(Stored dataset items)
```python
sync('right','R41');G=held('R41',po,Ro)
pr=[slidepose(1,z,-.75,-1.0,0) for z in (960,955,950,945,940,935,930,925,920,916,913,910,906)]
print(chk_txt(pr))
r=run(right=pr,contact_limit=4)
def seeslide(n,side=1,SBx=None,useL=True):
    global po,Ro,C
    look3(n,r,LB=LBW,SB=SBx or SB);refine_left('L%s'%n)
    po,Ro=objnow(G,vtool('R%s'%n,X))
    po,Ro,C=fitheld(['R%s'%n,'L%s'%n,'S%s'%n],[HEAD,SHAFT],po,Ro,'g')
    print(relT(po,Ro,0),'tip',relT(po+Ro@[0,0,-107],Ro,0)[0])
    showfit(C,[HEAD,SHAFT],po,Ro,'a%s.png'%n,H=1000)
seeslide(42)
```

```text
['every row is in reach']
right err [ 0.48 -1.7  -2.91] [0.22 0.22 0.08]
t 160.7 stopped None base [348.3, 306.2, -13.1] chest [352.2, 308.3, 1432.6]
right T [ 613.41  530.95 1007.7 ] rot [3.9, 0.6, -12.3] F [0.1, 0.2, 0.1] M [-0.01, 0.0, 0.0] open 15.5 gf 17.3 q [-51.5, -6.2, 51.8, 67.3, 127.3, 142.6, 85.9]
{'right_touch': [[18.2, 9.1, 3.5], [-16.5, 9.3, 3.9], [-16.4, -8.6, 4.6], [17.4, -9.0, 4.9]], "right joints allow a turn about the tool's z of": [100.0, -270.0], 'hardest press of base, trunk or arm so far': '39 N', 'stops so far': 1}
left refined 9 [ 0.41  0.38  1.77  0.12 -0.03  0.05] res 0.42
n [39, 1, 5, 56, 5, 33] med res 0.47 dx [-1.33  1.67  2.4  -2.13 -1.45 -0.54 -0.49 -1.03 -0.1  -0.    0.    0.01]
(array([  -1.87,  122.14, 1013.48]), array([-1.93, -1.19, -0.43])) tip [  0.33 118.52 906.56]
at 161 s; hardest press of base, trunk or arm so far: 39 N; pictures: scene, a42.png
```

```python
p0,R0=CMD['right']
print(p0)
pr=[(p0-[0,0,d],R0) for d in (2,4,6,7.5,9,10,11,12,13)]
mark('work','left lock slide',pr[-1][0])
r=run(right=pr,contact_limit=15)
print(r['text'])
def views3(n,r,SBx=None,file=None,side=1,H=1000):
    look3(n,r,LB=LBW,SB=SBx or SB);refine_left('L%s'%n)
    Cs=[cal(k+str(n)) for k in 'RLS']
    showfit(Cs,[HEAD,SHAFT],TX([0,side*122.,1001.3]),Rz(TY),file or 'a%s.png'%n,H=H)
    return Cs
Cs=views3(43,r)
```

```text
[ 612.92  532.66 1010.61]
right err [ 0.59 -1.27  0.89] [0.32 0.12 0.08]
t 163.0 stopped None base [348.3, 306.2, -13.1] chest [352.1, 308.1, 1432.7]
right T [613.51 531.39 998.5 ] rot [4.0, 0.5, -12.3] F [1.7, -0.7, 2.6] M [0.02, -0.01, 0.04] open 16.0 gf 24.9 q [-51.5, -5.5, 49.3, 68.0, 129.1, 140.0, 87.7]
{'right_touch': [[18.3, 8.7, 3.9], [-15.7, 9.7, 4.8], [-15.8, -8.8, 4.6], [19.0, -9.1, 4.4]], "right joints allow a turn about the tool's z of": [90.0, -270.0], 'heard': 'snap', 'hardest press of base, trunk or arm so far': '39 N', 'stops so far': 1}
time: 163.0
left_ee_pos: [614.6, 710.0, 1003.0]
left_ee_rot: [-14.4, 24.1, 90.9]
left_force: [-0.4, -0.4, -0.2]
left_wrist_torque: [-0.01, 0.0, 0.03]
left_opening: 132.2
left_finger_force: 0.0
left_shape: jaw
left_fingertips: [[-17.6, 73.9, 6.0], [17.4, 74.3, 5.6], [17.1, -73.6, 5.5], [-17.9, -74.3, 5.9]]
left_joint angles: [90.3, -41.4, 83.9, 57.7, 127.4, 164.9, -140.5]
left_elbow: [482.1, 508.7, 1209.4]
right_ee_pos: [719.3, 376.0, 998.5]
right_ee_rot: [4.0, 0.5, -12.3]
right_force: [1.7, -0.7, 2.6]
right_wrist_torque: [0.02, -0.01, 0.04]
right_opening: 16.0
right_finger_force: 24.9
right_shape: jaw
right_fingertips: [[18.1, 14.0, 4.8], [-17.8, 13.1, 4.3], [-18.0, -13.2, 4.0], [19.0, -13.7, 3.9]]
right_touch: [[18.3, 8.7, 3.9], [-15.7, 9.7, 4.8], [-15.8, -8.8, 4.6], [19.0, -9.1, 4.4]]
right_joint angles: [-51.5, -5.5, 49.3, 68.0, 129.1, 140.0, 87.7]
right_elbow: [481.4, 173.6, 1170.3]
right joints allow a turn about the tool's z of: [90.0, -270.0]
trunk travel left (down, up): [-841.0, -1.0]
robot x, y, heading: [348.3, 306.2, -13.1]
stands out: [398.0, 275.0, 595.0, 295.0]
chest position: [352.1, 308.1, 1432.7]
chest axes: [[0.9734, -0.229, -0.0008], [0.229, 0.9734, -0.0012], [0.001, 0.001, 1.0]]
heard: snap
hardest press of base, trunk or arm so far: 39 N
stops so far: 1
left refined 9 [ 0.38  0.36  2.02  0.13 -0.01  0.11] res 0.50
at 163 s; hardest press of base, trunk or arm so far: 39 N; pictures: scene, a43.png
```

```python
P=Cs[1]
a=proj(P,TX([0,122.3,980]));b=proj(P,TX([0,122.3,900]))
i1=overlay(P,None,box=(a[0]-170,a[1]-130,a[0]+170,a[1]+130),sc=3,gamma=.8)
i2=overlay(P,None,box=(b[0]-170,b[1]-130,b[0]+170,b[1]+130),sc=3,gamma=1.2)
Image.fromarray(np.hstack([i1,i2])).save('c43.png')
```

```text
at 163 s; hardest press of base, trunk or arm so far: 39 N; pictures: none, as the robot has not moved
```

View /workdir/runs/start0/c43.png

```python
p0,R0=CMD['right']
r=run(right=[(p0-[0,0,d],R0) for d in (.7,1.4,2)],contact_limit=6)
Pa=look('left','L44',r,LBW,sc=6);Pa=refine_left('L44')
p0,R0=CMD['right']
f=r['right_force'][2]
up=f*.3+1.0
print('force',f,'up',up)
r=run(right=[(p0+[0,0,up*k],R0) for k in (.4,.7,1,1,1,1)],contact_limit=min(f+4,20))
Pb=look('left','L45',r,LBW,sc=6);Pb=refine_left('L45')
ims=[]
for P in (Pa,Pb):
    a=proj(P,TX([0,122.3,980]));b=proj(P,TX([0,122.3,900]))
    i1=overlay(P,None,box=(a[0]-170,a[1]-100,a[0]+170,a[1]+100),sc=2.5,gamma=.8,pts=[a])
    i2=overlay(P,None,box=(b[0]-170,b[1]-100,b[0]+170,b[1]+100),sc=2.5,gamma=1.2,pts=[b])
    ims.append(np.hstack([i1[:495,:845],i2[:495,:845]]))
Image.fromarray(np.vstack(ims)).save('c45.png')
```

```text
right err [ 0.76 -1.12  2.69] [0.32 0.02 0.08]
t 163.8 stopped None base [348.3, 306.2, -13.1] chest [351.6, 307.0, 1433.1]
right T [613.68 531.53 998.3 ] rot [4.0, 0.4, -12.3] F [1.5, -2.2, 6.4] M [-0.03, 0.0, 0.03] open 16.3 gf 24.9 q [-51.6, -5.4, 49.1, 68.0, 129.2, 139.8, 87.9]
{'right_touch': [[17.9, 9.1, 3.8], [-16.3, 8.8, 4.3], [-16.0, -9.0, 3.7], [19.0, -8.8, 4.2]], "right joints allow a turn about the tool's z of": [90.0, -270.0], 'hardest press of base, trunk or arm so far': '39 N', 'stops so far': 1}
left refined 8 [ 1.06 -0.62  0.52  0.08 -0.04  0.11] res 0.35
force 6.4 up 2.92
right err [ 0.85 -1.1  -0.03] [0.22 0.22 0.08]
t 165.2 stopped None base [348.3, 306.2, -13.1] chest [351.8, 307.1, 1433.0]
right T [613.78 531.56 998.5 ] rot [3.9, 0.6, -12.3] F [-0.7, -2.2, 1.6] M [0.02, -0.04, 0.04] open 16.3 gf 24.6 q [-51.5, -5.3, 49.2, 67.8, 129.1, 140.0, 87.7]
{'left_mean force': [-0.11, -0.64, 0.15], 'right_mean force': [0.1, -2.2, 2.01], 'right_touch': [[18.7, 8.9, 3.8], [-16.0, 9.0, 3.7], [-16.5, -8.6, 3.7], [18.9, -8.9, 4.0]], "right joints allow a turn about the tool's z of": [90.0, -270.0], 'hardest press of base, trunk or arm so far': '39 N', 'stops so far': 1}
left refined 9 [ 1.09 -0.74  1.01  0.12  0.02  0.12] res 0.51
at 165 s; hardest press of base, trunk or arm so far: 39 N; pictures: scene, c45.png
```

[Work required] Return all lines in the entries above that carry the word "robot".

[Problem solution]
robot x, y, heading: [348.3, 306.2, -13.1]
at 163 s; hardest press of base, trunk or arm so far: 39 N; pictures: none, as the robot has not moved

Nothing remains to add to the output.